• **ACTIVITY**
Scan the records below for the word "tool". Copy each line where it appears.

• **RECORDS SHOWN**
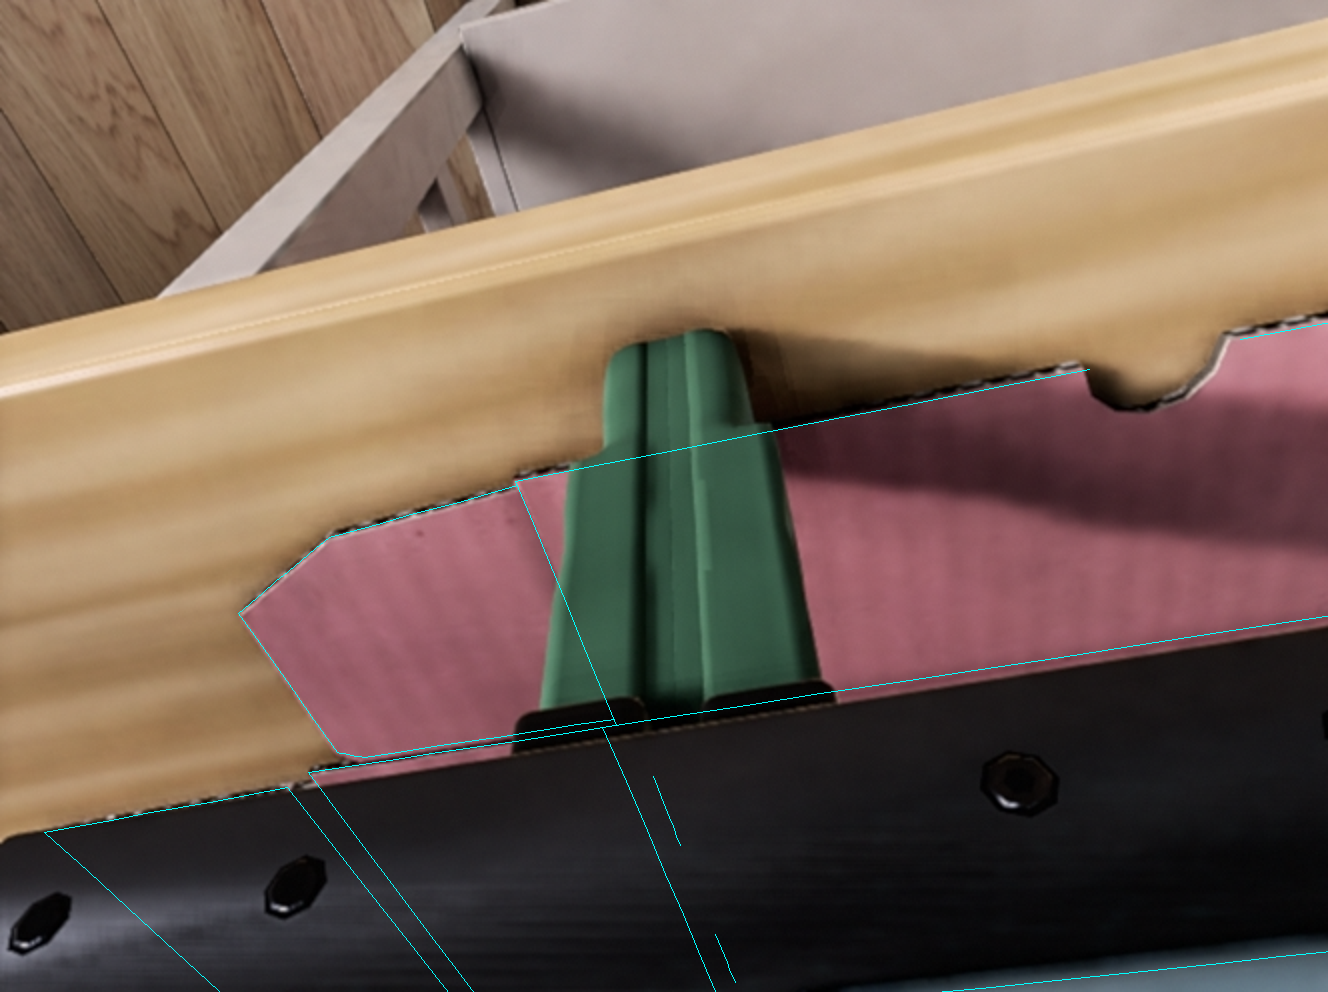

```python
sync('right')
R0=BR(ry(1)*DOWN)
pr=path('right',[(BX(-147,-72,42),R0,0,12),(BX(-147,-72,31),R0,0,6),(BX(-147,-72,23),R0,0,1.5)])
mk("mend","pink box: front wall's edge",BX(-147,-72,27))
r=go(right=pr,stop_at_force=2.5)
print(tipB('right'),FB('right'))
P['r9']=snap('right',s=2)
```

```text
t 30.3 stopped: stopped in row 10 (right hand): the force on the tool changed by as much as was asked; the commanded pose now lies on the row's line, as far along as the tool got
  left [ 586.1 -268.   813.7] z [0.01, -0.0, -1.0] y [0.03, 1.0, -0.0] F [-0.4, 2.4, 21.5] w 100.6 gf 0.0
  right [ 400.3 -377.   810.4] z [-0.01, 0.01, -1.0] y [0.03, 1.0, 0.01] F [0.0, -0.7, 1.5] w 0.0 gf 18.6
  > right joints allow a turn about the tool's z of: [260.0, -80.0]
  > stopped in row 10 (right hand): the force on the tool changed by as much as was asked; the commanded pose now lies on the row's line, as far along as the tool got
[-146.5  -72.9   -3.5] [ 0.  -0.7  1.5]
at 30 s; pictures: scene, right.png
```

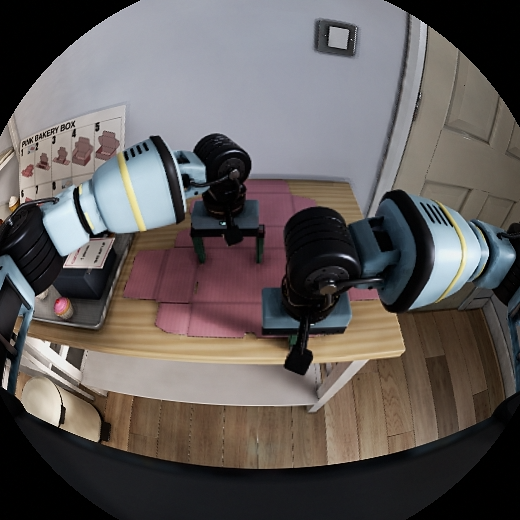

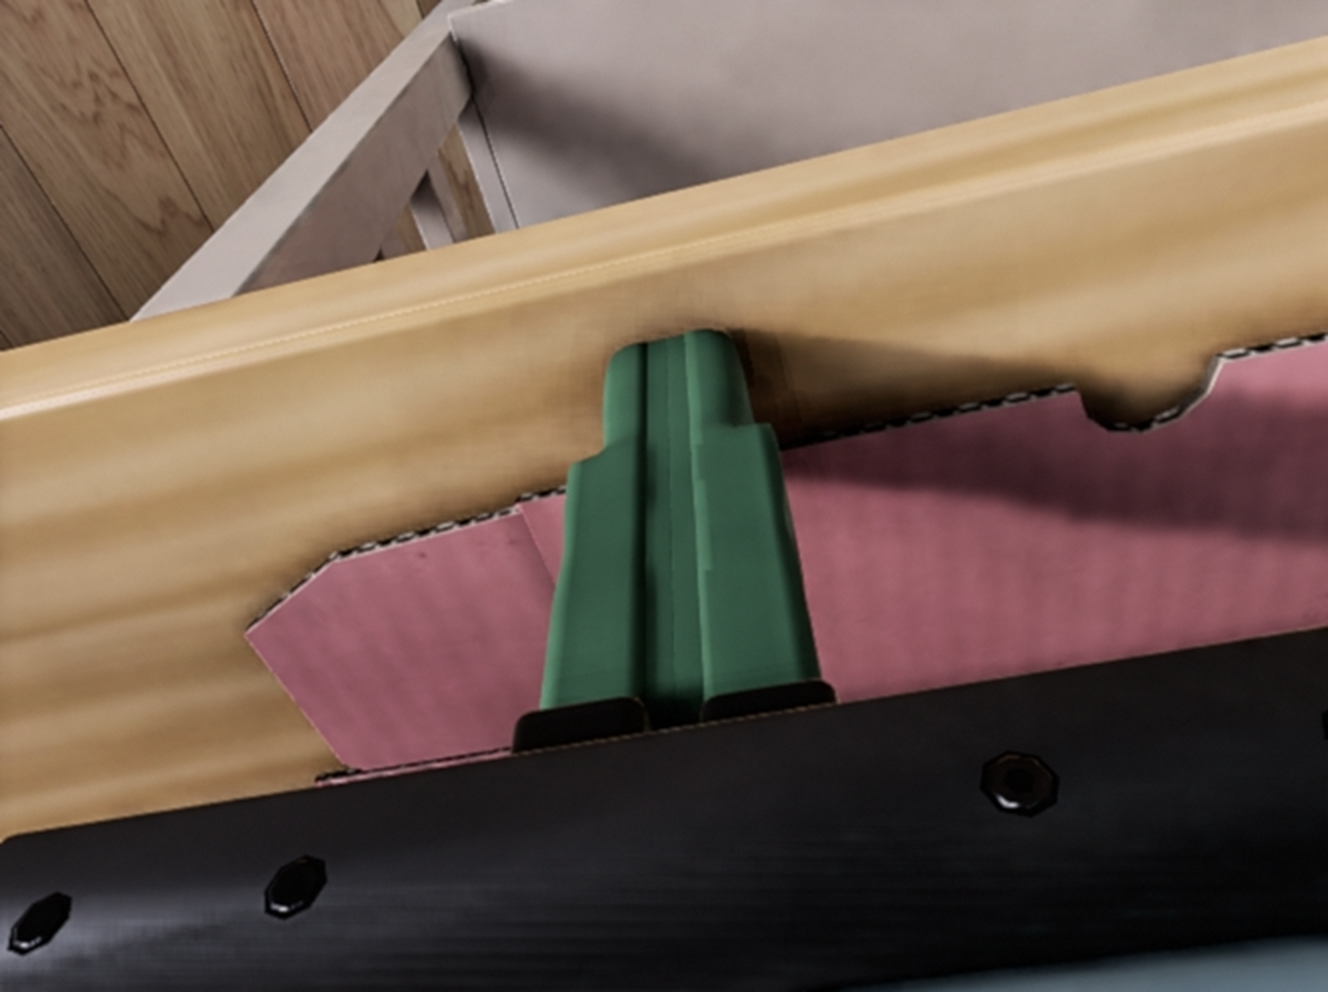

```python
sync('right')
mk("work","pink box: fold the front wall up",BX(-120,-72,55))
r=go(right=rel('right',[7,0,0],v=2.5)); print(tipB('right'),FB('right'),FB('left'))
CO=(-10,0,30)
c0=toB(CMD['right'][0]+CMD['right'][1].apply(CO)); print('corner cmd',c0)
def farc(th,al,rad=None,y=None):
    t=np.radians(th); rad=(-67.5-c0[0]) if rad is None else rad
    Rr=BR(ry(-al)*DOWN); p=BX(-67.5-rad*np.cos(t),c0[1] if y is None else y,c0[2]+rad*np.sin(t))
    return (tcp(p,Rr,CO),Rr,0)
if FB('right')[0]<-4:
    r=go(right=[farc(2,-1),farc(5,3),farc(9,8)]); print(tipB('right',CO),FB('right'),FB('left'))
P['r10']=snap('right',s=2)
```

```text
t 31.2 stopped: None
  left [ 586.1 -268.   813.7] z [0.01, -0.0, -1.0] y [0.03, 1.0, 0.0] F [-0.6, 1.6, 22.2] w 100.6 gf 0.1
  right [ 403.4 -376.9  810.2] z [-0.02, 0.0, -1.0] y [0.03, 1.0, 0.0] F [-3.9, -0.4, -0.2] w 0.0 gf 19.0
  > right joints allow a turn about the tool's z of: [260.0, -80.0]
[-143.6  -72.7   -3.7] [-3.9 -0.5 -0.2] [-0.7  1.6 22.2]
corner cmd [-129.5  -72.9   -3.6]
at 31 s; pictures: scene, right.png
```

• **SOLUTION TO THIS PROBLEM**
t 30.3 stopped: stopped in row 10 (right hand): the force on the tool changed by as much as was asked; the commanded pose now lies on the row's line, as far along as the tool got
  > right joints allow a turn about the tool's z of: [260.0, -80.0]
  > stopped in row 10 (right hand): the force on the tool changed by as much as was asked; the commanded pose now lies on the row's line, as far along as the tool got
  > right joints allow a turn about the tool's z of: [260.0, -80.0]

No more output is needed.